MJC Partners, LLC is a leading Los Angeles-based boutique investment banking and advisory firm providing a full range of strategic, transactional and valuation-related services to clients across multiple industry groups with a focus on financial services. For more information about MJC Partners, visit 


This news release may include forward-looking statements within the meaning of Section 27A of the Securities Act of 1933, as amended, and Section 21E of the Exchange Act of 1934, as amended, and Bank of Idaho Holding Co. and Bank of Idaho (together, the “Company”) intend for such forward-looking statements to be covered by the safe harbor provisions for forward-looking statements contained in the Private Securities Litigation Reform Act of 1995. Future events are difficult to predict, and the expectations described above are necessarily subject to risk and uncertainty that may cause actual results to differ materially and adversely.

Forward-looking statements can be identified by the fact that they do not relate strictly to historical or current facts. They often include the words “believe,” “expect,” “anticipate,” “intend,” “plan,” “estimate,” or words of similar meaning, or future or conditional verbs such as “will,” “would,” “should,” “could,” or “may.” These forward-looking statements are not guarantees of future performance, nor should they be relied upon as representing management’s views as of any subsequent date. Forward-looking statements involve significant risks and uncertainties and actual results may differ materially from those presented, either expressed or implied, in this news release.
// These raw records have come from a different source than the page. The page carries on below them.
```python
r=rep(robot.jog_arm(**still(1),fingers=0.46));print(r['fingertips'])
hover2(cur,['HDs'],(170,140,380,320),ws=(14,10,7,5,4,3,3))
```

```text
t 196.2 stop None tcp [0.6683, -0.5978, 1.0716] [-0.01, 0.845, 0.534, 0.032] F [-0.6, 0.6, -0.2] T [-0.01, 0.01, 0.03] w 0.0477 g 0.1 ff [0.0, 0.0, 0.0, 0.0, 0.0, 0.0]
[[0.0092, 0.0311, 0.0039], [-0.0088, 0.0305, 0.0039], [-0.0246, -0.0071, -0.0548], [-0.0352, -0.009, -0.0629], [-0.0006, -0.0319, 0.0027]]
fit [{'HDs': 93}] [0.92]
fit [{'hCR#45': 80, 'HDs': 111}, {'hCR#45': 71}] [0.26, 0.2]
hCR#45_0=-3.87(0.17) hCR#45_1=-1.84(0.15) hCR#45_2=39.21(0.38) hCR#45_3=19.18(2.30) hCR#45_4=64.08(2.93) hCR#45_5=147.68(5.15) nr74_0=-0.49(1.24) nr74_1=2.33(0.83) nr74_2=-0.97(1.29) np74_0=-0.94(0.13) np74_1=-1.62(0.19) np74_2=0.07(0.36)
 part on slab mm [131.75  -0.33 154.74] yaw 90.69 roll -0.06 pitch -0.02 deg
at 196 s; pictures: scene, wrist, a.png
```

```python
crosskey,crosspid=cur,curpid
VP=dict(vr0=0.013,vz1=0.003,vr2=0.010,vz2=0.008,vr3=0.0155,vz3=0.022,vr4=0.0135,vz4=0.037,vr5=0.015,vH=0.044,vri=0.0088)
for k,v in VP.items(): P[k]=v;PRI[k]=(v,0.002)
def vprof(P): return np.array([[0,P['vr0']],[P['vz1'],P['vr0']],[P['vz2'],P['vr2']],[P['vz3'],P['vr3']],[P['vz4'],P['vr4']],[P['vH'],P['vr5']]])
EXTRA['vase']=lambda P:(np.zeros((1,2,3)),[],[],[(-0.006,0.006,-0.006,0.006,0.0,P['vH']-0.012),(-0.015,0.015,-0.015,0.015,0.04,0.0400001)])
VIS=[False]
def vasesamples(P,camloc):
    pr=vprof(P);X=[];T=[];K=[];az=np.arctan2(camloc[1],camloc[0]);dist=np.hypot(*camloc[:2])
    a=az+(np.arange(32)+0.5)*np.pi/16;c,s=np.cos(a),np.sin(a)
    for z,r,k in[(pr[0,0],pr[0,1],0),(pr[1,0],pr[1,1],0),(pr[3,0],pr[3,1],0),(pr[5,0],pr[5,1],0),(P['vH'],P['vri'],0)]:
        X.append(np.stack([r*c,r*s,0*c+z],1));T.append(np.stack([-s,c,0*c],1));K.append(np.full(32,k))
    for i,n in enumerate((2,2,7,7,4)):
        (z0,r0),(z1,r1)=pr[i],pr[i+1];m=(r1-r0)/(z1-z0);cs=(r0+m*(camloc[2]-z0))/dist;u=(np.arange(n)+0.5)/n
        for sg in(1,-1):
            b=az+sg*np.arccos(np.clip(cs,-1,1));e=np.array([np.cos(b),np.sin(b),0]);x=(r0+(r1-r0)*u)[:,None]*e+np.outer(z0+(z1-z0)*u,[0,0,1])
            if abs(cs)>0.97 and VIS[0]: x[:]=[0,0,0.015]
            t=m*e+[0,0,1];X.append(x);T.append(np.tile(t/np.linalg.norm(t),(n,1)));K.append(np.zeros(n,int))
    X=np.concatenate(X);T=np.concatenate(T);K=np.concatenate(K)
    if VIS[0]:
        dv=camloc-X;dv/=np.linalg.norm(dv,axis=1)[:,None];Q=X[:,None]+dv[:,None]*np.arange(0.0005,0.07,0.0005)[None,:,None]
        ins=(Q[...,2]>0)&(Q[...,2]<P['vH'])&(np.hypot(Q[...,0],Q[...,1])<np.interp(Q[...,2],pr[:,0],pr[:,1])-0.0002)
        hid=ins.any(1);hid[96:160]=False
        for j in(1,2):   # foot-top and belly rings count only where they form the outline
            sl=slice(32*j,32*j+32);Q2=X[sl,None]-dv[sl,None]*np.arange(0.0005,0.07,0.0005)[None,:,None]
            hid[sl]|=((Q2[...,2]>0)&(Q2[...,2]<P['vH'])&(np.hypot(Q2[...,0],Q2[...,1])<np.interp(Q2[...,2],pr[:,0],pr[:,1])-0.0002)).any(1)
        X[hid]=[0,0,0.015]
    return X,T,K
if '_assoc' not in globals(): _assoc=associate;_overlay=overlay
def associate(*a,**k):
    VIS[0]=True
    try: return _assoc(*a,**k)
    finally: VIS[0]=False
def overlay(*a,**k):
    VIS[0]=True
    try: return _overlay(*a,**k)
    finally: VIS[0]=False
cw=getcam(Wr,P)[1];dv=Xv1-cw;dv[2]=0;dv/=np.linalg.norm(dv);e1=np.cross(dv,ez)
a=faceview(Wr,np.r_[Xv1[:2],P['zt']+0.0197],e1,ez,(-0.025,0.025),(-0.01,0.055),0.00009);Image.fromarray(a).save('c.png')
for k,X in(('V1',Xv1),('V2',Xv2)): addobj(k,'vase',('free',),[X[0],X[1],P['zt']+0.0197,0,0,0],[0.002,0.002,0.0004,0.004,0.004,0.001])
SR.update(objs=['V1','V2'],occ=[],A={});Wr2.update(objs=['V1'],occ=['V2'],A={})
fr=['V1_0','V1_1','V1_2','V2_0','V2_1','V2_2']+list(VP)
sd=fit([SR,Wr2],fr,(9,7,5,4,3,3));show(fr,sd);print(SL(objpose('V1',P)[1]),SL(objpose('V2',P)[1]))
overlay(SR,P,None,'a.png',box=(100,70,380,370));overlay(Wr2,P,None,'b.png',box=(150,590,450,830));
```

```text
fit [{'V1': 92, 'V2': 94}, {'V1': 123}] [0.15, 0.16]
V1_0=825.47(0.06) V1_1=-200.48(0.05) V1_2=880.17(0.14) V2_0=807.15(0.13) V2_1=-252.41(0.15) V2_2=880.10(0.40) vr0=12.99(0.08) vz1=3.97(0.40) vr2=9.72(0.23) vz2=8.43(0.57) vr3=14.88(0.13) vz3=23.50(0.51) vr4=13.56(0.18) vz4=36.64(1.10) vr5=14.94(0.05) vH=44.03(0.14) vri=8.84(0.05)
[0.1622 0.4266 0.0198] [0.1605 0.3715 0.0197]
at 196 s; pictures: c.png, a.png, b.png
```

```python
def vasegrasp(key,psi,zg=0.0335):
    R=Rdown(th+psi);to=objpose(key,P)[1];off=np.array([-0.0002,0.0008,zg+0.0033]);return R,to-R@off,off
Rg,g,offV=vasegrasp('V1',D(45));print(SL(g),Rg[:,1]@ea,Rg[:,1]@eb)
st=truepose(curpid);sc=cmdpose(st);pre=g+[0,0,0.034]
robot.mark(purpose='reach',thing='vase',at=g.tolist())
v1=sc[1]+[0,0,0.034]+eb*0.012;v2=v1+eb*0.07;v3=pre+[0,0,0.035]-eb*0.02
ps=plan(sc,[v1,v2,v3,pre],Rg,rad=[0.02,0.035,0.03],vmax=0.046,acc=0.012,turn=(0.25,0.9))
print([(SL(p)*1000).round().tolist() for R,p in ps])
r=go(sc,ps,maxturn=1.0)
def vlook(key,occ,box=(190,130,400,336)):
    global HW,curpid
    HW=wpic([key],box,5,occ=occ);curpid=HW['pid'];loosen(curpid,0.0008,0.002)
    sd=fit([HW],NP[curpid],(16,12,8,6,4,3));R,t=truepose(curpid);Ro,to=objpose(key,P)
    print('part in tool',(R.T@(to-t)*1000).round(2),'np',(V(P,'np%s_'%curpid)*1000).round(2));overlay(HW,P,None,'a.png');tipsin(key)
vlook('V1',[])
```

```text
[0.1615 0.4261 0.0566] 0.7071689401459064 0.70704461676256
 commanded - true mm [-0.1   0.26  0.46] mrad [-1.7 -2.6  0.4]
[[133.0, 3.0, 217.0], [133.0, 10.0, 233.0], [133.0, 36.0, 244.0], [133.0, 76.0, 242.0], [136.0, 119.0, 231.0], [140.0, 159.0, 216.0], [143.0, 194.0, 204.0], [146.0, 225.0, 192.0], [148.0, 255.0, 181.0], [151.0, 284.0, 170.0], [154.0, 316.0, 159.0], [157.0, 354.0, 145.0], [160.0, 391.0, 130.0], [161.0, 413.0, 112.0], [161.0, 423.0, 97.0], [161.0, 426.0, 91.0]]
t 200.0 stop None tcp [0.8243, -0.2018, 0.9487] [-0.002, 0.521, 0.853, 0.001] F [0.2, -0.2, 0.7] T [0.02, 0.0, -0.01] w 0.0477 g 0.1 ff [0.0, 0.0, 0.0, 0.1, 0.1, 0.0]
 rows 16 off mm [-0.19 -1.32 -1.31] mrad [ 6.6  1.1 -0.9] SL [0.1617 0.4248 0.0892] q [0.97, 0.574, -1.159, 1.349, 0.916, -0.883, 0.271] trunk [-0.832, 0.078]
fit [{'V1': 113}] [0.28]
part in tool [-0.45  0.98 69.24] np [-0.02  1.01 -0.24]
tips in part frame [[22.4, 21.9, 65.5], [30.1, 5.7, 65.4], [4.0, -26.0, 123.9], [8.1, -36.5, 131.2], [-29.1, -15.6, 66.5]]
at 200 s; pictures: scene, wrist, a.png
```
Factors that might cause such differences include, but are not limited to: the Company’s ability to successfully execute its business plans and achieve its objectives; changes in general economic and financial market conditions, either nationally or locally, in areas in which the Company conducts its operations; changes in interest rates; continuing consolidation in the financial services industry; new litigation or changes in existing litigation; increased competitive challenges and expanding product and pricing pressures among financial institutions; legislation or regulatory changes which adversely affect the Company’s operations or business; loss of key personnel; and changes in accounting policies or procedures as may be required by the Financial Accounting Standards Board or other regulatory agencies.

The Company undertakes no obligation to publicly revise these forward-looking statements to reflect subsequent events or circumstances.

This announcement is for informational purposes only and does not constitute an offer to sell or the solicitation of an offer to buy securities.